En el mapa de la canción italiana, se sitúa en la zona semi-loca entre, por así decirlo, Elio y Le Storie Tese (que de hecho lo invitaron a su Concertozzo) y Skiantos con las debidas diferencias y respeto. En el plano musical, es una especie de Pino D’Angiò revisado y corregido, o más bien incorrecto porque a Tony Pitony le gusta provocar y desmantelar la corrección política pero con una buena formación musical a sus espaldas. Él se ríe de eso. Luego se ríe de él. Más que nada, se considera un actor comprometido en una obra tan antigua como el tiempo, es decir, contra el mercado musical, en la que (aunque a su manera) Tony Pitony participó de muy buen grado.
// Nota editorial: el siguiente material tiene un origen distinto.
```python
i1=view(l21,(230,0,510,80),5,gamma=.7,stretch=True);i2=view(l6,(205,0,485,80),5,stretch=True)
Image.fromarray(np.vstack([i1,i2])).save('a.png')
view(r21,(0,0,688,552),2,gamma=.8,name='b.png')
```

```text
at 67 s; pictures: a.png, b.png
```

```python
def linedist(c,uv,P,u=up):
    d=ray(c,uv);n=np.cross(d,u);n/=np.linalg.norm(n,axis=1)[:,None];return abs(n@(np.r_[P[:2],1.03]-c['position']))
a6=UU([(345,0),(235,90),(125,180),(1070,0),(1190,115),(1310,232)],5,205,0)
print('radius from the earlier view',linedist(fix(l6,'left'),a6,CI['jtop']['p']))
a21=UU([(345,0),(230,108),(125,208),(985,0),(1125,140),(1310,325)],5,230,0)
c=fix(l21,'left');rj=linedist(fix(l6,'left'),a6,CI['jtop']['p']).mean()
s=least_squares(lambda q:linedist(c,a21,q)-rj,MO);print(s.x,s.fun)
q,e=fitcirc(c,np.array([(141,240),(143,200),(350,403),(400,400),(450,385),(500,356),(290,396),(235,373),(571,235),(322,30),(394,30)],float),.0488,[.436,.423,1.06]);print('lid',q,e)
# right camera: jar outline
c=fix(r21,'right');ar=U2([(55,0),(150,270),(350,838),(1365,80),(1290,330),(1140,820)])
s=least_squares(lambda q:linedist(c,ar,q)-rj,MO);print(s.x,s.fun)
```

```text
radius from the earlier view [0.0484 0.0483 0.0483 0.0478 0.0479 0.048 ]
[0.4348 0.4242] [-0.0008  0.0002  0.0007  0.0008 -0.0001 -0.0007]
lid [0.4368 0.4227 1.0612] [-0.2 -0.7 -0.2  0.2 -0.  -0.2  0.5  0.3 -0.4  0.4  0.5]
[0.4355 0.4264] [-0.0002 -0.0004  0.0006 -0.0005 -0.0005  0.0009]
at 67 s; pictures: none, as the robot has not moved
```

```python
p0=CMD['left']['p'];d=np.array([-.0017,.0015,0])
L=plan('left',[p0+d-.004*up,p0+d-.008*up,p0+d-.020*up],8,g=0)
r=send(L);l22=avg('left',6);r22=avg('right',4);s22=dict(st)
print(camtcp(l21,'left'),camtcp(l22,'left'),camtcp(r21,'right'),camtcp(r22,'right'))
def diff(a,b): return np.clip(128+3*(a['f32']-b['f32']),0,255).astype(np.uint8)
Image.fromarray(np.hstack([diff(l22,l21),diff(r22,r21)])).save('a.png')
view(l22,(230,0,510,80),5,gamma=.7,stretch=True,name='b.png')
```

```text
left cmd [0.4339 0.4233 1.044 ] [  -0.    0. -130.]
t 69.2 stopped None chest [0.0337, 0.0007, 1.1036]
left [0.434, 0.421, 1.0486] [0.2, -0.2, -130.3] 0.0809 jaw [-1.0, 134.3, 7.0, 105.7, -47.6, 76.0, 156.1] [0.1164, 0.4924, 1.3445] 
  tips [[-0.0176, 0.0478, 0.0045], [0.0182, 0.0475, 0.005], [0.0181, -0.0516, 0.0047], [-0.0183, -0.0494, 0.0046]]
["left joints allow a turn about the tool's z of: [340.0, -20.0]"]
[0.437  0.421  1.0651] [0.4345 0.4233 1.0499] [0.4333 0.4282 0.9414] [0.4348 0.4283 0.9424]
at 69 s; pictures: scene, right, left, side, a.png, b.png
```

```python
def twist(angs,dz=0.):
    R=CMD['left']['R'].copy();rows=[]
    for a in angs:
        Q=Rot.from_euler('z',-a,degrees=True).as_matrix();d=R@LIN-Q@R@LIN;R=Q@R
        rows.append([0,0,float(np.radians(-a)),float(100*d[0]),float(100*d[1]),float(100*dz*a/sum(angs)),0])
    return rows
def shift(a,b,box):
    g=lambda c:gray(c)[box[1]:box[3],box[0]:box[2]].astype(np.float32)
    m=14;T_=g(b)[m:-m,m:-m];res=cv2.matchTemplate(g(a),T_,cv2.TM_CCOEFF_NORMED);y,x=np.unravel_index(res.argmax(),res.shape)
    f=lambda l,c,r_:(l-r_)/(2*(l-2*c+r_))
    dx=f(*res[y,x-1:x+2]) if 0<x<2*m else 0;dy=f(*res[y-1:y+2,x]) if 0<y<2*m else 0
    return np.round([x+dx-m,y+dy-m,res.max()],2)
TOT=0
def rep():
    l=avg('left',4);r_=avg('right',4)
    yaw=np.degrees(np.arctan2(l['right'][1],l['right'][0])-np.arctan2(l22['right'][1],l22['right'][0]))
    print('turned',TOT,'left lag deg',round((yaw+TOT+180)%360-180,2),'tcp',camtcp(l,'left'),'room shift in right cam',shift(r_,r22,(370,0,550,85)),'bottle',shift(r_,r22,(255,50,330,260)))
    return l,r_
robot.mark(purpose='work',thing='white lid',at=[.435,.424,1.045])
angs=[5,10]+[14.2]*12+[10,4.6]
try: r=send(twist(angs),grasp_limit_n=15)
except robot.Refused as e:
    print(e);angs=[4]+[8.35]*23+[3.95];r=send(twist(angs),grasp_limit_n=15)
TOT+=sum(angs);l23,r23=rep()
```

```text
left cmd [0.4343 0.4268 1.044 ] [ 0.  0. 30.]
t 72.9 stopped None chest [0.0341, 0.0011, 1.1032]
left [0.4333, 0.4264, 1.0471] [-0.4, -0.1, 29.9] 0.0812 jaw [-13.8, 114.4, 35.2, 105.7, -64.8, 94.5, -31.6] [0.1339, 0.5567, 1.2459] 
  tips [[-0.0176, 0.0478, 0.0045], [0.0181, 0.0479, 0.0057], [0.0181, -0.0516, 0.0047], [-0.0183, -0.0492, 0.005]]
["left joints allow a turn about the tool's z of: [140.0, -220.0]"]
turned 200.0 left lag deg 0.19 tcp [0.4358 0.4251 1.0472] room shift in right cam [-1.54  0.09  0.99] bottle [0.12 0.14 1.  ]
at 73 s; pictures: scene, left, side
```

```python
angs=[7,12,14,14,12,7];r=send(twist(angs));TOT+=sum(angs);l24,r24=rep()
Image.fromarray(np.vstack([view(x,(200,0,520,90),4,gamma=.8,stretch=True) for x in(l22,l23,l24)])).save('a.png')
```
Y los datos son claros: lleva meses siendo viral en las redes sociales, Spotify se está volviendo loco (más de 2 millones y medio de oyentes mensuales y más de 63 millones de streams el año pasado) y sus conciertos también van bien teniendo en cuenta que tras una gira con entradas agotadas ya ha vendido más de 130.000 entradas para las fechas del próximo verano (el concierto de Milán se agotó en ocho horas). “Si tuviera palabras serias, no estaría aquí. Lo que realmente estoy en contra es el mercado, la idea de “no se puede decir”.

Al contrario, es posible”, explicó, resumiendo un estilo que tiene referencias lejanas, de Andy Kaufman a Jim Carrey, pero que probablemente también sea muy apreciado por Checco Zalone, del que es sin duda una versión musical sutil pero divertida.